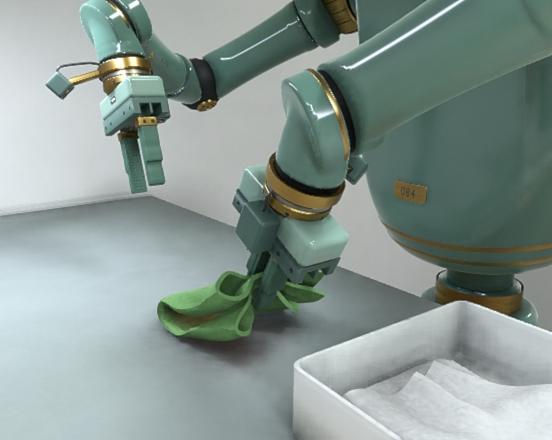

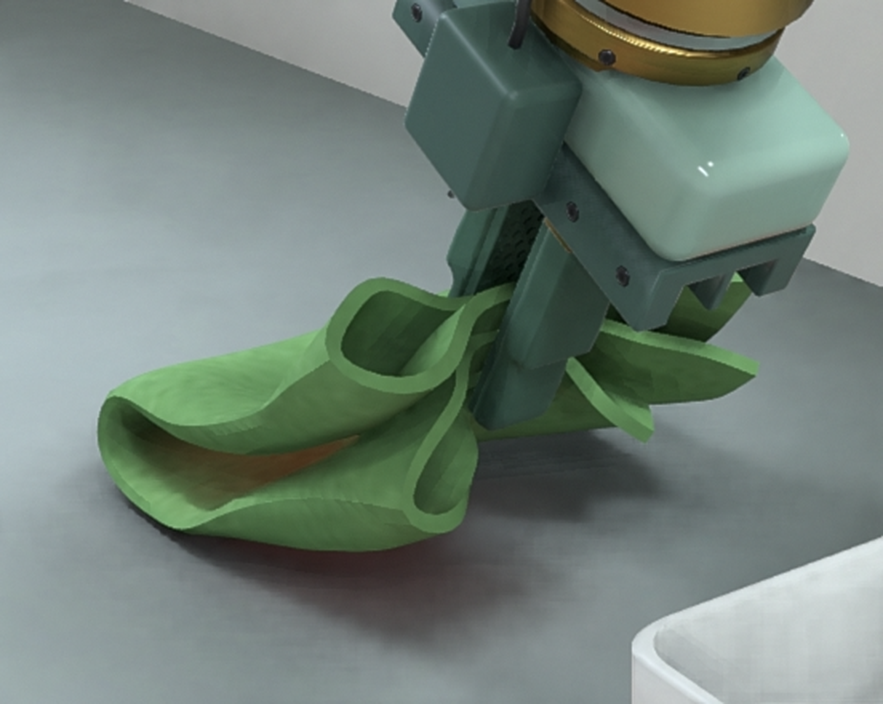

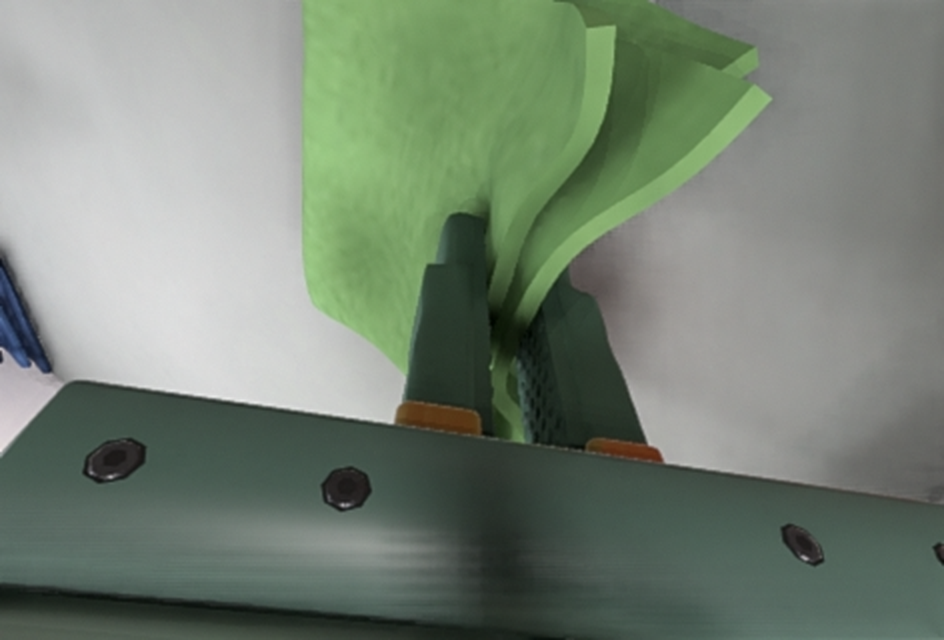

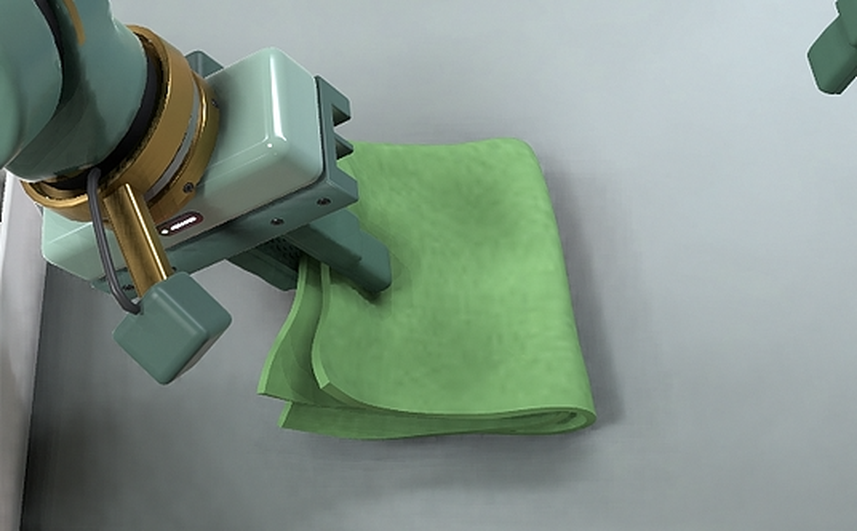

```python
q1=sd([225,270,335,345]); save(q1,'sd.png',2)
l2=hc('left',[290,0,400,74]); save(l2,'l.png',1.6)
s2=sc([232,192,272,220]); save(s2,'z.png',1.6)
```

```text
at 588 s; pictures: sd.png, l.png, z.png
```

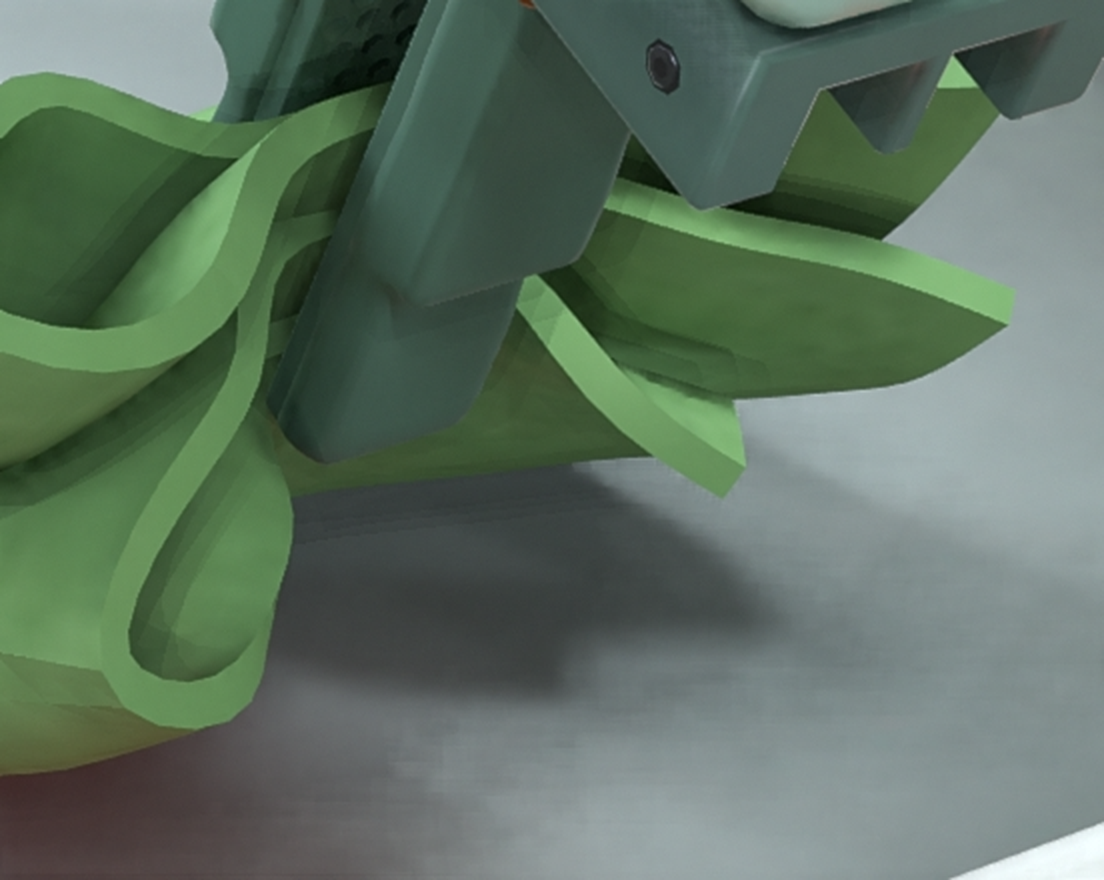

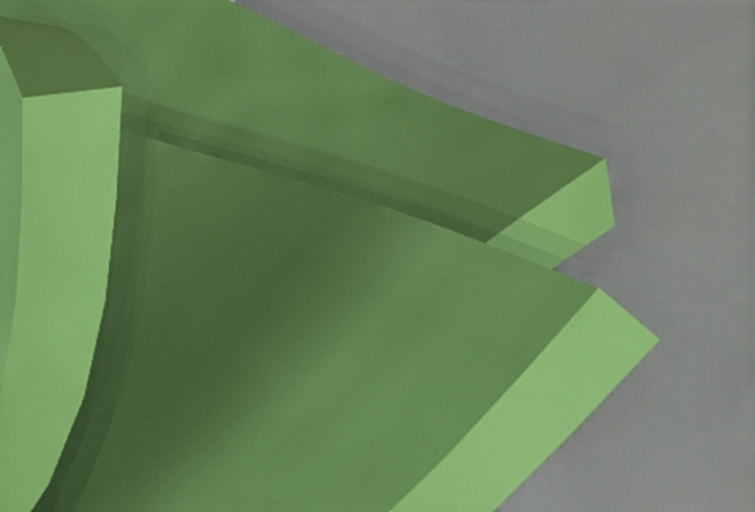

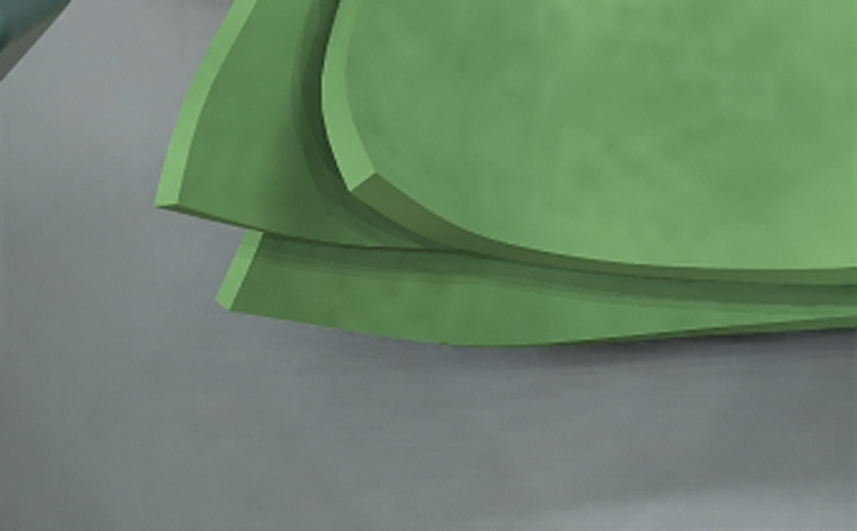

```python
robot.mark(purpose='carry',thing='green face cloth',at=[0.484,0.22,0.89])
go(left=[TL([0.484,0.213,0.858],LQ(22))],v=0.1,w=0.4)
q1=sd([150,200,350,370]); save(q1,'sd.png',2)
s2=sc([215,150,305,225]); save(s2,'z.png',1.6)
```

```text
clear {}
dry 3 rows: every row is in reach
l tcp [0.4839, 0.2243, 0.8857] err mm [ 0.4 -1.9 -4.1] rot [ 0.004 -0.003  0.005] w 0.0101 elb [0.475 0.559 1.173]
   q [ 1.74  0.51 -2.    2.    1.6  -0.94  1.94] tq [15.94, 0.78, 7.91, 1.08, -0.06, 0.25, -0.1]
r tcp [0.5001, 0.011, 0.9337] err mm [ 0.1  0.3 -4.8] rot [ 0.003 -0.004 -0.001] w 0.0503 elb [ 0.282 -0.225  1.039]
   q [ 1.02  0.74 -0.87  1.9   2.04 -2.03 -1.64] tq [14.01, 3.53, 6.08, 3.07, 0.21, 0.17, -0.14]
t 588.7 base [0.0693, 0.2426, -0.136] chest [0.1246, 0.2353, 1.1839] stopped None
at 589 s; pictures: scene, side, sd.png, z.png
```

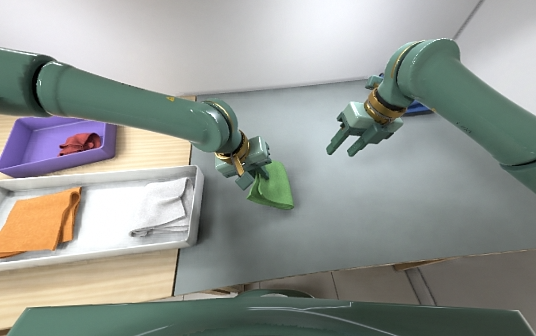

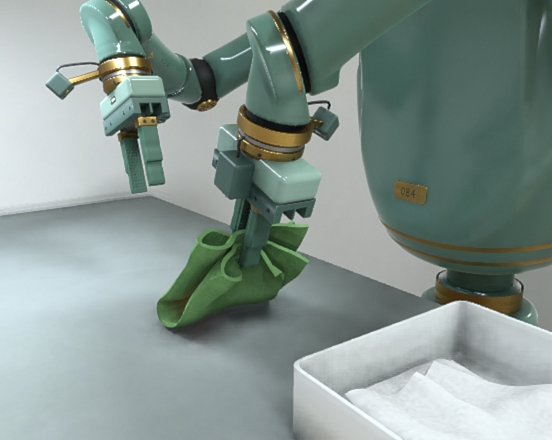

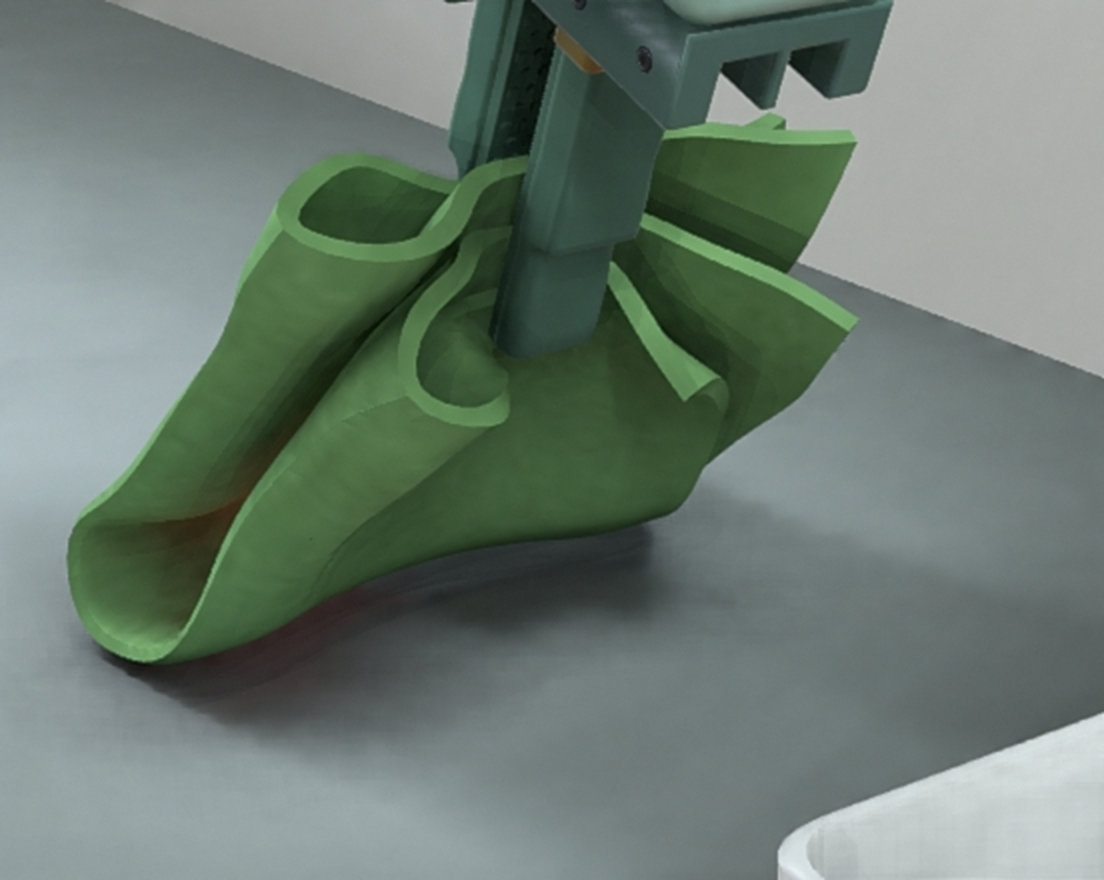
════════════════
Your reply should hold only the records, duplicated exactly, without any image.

```python
q1=sd([225,270,335,345]); save(q1,'sd.png',2)
l2=hc('left',[290,0,400,74]); save(l2,'l.png',1.6)
s2=sc([232,192,272,220]); save(s2,'z.png',1.6)
```

```text
at 588 s; pictures: sd.png, l.png, z.png
```




```python
robot.mark(purpose='carry',thing='green face cloth',at=[0.484,0.22,0.89])
go(left=[TL([0.484,0.213,0.858],LQ(22))],v=0.1,w=0.4)
q1=sd([150,200,350,370]); save(q1,'sd.png',2)
s2=sc([215,150,305,225]); save(s2,'z.png',1.6)
```

```text
clear {}
dry 3 rows: every row is in reach
l tcp [0.4839, 0.2243, 0.8857] err mm [ 0.4 -1.9 -4.1] rot [ 0.004 -0.003  0.005] w 0.0101 elb [0.475 0.559 1.173]
   q [ 1.74  0.51 -2.    2.    1.6  -0.94  1.94] tq [15.94, 0.78, 7.91, 1.08, -0.06, 0.25, -0.1]
r tcp [0.5001, 0.011, 0.9337] err mm [ 0.1  0.3 -4.8] rot [ 0.003 -0.004 -0.001] w 0.0503 elb [ 0.282 -0.225  1.039]
   q [ 1.02  0.74 -0.87  1.9   2.04 -2.03 -1.64] tq [14.01, 3.53, 6.08, 3.07, 0.21, 0.17, -0.14]
t 588.7 base [0.0693, 0.2426, -0.136] chest [0.1246, 0.2353, 1.1839] stopped None
at 589 s; pictures: scene, side, sd.png, z.png
```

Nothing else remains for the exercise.